Директор пристально смотрел на Аннет яркими сине-зелеными глазами. И вдруг Аннет поняла, что выпускного экзамена не будет. Потому что этот вопрос и есть экзамен.
– Я… – Аннет оглянулась.
Со стен на нее строго взирали моряки, не вернувшиеся из рейса. Их биографии, заученные наизусть, сейчас помимо воли всплывали в ее голове: Василь Кох не вернулся из ремонтного рейда. На стыке решетки обнаружился непредвиденный скол. До конца смены оставался месяц. На материке остались жена, мать, трое детей. Йон Чиву – поворот маховика времени своими силами. На материке престарелые родители. Бьянка Рада – соединение порванной штормом решетки. Два мелких пацаненка и старая бабка.

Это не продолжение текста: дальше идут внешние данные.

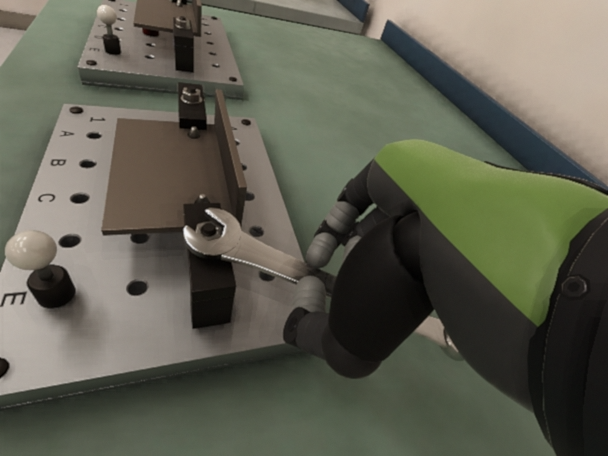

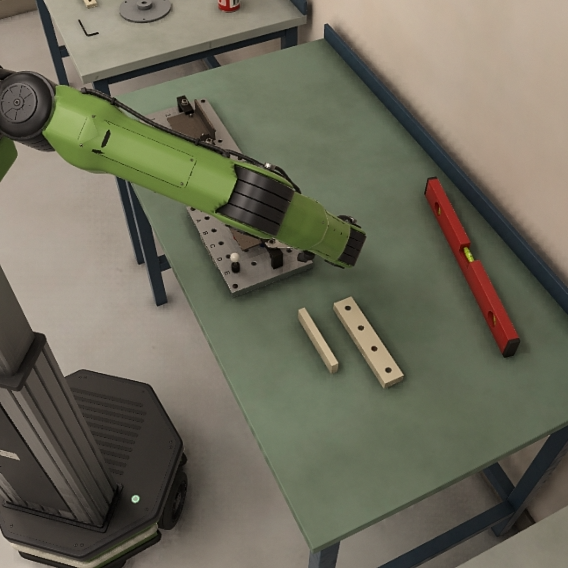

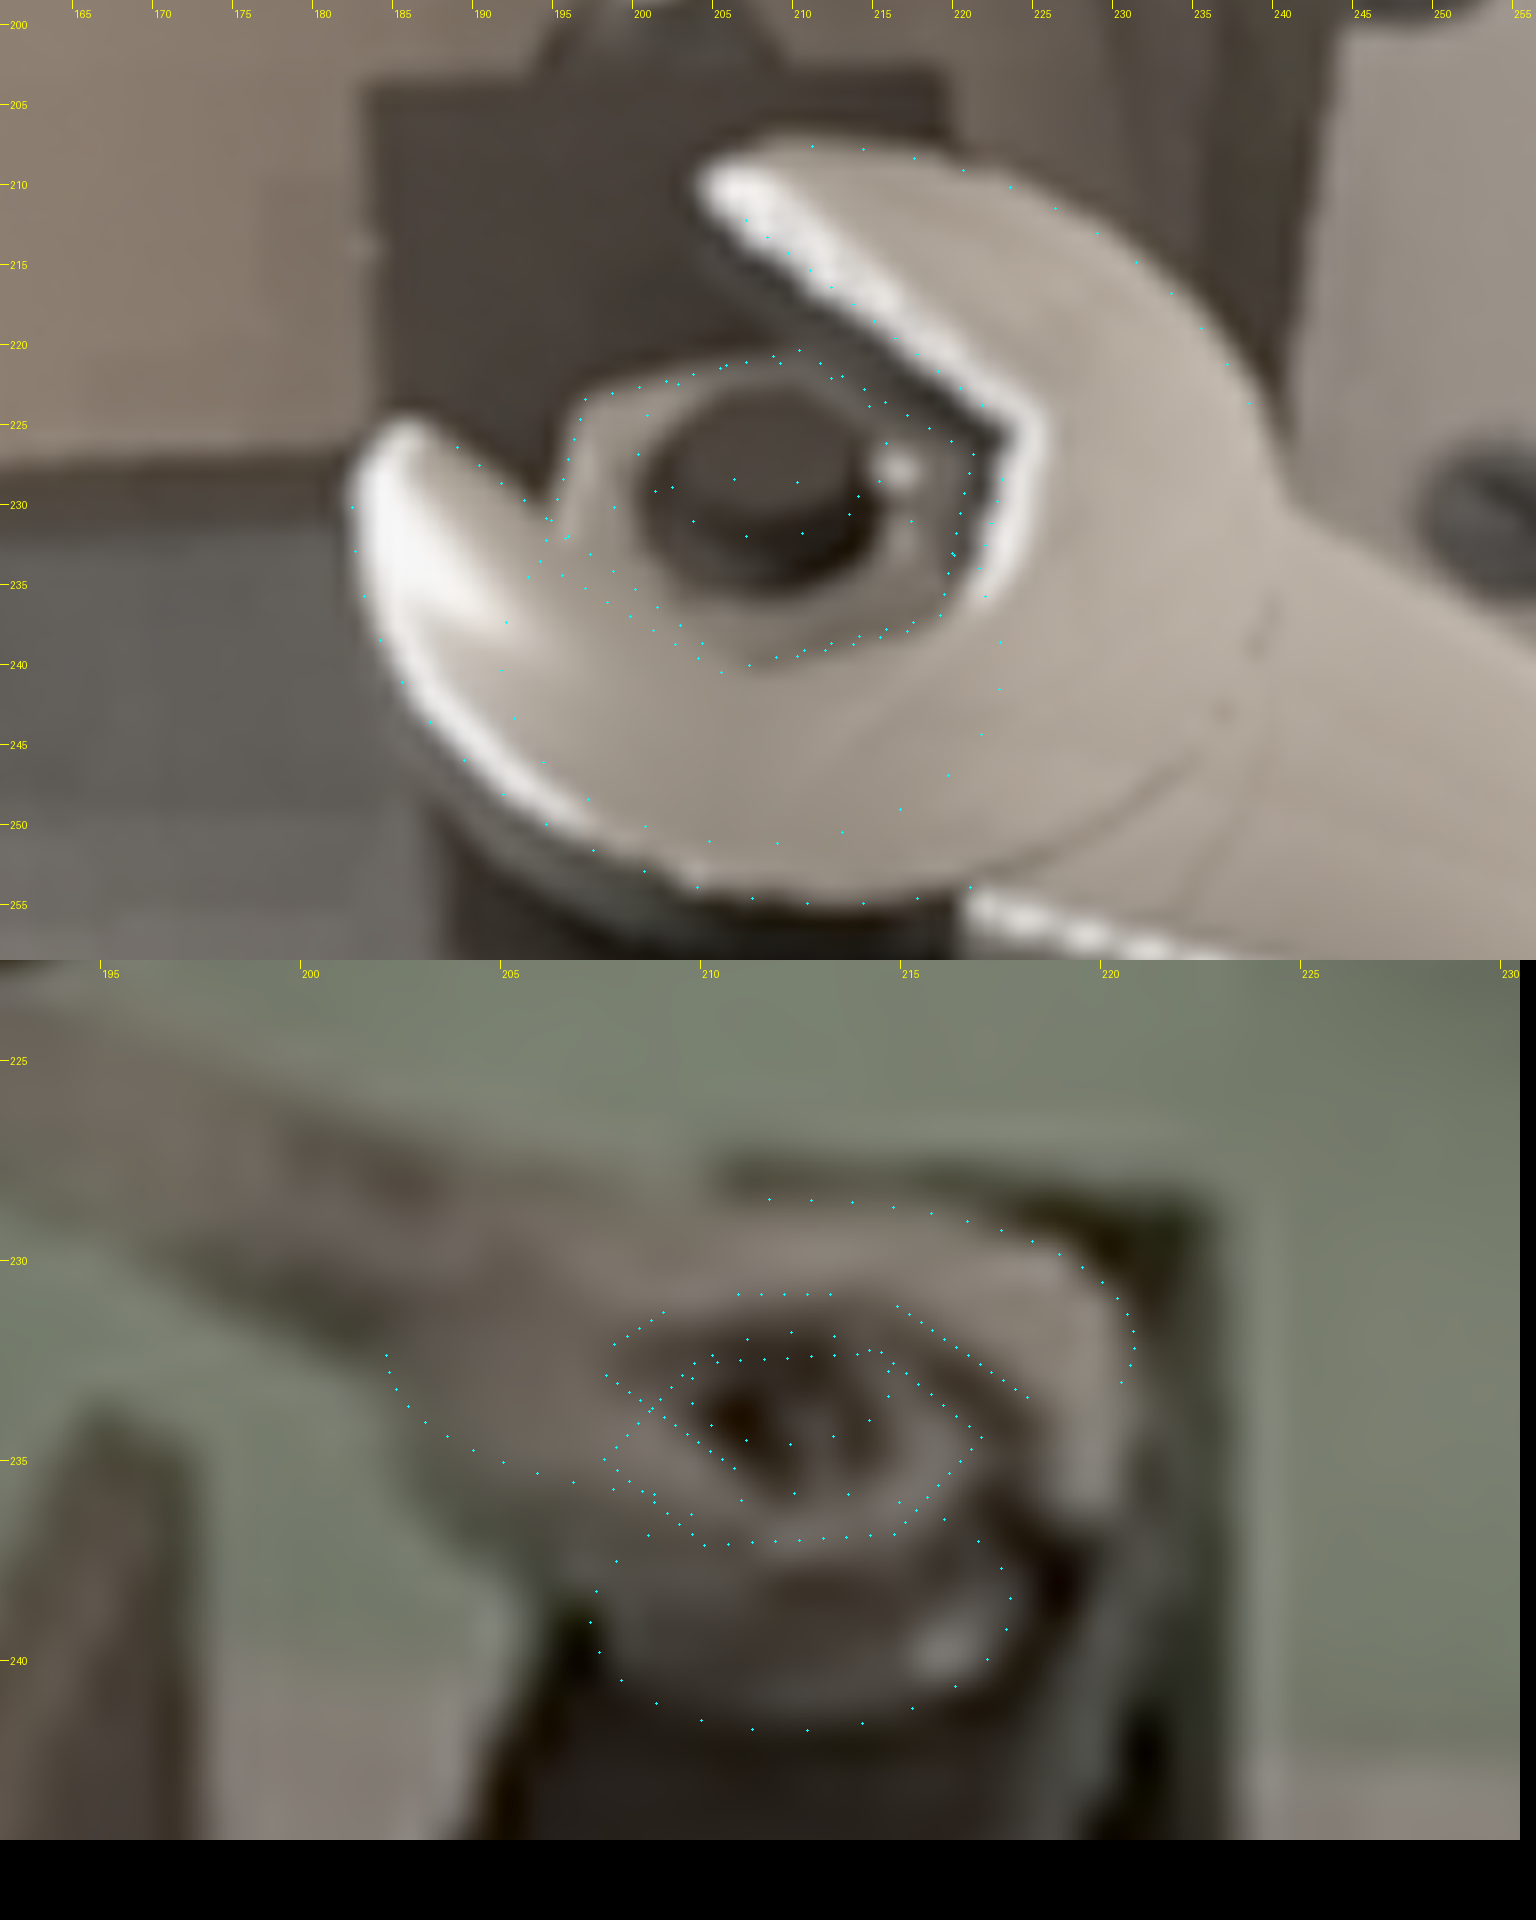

– Я иду в море, чтобы мои близкие смогли жить. – Слова вязли на зубах, казались надуманными и выспренними. Но моряки с портретов смотрели одобрительно. Директор молча постукивал ручкой по столу. На нее он не смотрел.
– Зачислена в двенадцатую бригаду двигателей. Экзамен сдан.

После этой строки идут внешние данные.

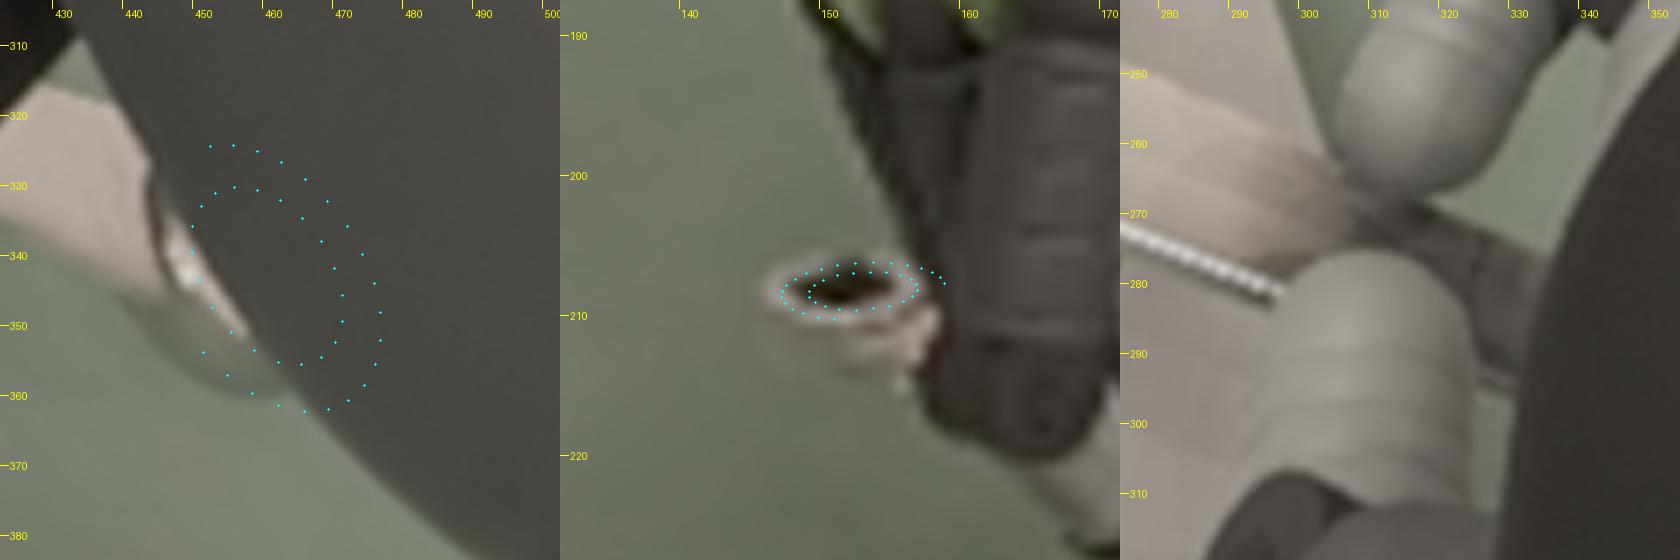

Эти слова колоколом звенели в ушах, заглушая все остальные звуки, пока Аннет собирала вещи в общежитии. Машина до порта уходила через час. Вместе с ней экзамен сдали еще семь человек. Четыре мужика и трое ребят. Остальных Аннет не видела. Соседка-инструктор пила кипяток, сидя на кровати и завернувшись в выцветшее одеяло. Из-под рамы дуло. До излома года оставалось три дня.
До порта нужно было ехать несколько часов. Аннет задремала в подпрыгивающей на ухабах машине, машинально поддергивая сползающую с колен сумку. Во сне она впервые увидела маму. Мама стояла на причале в белом платье и счастливо улыбалась. Глаза у нее были яркие сине-зеленые, в тон моря.
Туманный рассвет они встретили на обледеневшем причале. Машина ушла в город, а катера все не было. Волны лениво облизывали сваи, влажный мороз пробирался под старый полушубок, но Аннет не замечала холода. Она смотрела на море. Живое, огромное, с затертыми туманом границами, оно дышало, неторопливо поводило боками и ждало. Ветер пах солью, металлом и предназначением.
Катер подвалил, пыхтя и окуривая ожидавших клубами мазутного дыма. Дым жался к воде, сливаясь с туманом.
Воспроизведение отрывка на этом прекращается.